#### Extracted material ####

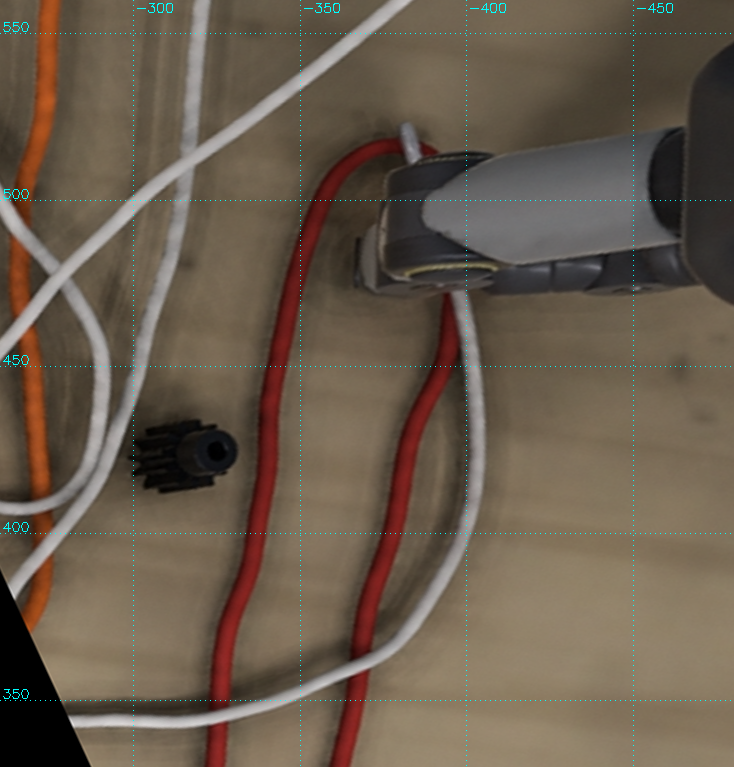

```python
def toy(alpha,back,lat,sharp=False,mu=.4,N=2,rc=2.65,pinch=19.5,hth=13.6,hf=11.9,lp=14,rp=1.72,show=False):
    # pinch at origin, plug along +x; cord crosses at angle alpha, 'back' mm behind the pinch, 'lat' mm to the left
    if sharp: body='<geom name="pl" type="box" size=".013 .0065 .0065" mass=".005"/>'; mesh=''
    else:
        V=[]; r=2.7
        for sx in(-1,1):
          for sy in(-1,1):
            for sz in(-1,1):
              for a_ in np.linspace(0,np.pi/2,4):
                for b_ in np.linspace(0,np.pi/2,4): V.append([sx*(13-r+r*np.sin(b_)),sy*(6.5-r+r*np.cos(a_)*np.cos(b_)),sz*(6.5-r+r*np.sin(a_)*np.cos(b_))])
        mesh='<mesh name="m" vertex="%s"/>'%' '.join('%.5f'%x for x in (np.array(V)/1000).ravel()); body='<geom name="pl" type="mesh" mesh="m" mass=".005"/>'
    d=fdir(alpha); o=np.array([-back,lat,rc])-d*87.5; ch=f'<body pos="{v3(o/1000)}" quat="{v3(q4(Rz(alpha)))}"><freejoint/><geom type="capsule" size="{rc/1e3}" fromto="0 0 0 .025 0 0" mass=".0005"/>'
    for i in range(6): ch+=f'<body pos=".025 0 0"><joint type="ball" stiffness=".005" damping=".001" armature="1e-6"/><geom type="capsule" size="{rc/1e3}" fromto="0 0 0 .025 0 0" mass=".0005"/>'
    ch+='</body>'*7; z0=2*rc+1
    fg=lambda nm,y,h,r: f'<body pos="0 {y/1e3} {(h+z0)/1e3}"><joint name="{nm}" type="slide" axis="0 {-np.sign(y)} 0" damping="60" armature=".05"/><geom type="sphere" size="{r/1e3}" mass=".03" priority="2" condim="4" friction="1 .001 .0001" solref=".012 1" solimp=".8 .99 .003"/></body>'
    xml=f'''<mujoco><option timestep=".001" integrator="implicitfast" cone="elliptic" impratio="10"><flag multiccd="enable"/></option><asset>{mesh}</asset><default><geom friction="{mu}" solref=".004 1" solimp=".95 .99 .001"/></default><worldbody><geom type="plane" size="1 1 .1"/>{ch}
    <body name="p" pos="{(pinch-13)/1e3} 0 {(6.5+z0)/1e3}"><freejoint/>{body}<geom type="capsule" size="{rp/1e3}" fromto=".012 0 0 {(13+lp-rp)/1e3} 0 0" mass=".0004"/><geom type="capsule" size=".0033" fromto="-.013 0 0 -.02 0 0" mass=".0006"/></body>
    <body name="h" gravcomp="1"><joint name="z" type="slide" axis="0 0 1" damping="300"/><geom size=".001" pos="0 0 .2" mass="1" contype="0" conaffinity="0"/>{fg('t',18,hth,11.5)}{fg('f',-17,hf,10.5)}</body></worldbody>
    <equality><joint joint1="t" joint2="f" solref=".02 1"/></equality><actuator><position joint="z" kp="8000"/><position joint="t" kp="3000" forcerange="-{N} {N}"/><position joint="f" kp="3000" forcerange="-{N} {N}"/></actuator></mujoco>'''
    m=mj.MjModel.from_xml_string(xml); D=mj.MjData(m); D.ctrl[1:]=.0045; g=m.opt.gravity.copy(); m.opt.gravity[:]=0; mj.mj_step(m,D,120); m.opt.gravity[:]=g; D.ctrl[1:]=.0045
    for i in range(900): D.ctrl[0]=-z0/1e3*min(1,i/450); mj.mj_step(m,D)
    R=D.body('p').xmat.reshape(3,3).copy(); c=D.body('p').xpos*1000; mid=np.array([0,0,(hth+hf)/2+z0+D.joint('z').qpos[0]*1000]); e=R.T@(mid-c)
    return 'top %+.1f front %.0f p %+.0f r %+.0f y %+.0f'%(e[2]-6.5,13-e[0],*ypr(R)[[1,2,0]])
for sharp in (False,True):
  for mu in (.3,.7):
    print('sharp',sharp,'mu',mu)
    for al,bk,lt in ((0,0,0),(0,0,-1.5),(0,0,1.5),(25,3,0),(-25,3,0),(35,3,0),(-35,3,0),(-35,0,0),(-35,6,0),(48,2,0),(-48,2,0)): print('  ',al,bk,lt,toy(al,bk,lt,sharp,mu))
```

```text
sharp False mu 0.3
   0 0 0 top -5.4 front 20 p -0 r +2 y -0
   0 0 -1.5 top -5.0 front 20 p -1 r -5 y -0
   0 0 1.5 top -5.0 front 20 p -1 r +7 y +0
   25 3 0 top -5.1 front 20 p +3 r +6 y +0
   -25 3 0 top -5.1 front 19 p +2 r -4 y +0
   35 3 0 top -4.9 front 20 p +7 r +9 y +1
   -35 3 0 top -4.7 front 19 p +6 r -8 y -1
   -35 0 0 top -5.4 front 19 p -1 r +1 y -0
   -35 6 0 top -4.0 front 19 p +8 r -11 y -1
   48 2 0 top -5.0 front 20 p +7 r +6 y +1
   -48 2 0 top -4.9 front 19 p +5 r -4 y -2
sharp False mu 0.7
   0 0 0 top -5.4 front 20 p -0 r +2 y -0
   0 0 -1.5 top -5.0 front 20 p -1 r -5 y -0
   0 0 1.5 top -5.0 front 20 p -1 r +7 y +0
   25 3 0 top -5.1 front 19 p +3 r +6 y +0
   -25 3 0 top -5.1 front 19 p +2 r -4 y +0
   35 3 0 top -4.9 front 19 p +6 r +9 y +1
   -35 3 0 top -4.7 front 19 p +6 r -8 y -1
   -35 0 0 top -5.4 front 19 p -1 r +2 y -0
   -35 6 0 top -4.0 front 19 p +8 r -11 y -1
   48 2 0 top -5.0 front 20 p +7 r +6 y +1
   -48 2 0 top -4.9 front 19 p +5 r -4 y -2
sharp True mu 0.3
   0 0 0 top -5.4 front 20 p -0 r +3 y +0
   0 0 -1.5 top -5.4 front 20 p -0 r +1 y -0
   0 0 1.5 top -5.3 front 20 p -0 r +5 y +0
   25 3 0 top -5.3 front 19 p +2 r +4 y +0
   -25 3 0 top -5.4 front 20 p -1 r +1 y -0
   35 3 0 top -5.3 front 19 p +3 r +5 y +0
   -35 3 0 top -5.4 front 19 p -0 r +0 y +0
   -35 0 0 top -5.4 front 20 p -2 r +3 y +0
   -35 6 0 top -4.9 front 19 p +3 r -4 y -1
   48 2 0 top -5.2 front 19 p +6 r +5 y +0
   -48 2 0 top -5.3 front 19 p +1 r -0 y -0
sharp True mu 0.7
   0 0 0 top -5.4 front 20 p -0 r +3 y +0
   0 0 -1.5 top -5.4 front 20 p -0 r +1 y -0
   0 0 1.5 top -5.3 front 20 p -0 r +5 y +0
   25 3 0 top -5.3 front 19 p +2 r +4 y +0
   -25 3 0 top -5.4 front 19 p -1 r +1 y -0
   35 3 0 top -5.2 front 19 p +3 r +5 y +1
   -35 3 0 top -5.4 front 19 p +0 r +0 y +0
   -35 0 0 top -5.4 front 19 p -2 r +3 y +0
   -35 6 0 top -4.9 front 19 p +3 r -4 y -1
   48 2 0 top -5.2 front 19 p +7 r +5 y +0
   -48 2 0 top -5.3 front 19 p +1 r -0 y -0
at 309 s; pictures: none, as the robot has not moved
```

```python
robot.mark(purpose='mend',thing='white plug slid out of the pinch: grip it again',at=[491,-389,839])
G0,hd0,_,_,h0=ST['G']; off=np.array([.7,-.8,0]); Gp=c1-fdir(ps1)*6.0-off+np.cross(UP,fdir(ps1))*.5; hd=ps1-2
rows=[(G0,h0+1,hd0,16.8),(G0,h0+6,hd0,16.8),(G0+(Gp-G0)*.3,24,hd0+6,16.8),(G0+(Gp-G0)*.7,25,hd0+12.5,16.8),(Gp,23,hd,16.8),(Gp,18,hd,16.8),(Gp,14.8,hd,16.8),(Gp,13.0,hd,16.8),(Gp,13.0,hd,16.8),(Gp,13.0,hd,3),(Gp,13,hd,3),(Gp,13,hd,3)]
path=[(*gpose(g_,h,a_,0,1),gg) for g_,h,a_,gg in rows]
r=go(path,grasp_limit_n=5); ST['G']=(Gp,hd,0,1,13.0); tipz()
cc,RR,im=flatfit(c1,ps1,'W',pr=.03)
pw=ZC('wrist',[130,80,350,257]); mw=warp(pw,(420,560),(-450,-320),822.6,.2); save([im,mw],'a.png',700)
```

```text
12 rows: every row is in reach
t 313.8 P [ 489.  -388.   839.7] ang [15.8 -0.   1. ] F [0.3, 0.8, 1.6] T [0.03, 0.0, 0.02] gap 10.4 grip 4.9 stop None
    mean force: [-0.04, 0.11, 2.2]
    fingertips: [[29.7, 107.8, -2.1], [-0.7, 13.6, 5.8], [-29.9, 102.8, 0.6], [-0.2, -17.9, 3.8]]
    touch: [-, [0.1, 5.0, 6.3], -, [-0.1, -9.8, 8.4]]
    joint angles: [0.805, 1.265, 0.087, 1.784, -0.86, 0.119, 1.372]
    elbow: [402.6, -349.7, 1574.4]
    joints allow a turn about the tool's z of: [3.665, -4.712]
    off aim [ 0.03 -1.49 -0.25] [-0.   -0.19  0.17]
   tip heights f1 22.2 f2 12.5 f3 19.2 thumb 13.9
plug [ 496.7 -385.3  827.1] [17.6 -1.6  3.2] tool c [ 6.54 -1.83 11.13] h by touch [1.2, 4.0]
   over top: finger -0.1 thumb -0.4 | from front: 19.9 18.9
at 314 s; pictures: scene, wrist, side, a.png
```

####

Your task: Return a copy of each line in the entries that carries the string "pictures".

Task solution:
at 309 s; pictures: none, as the robot has not moved
at 314 s; pictures: scene, wrist, side, a.png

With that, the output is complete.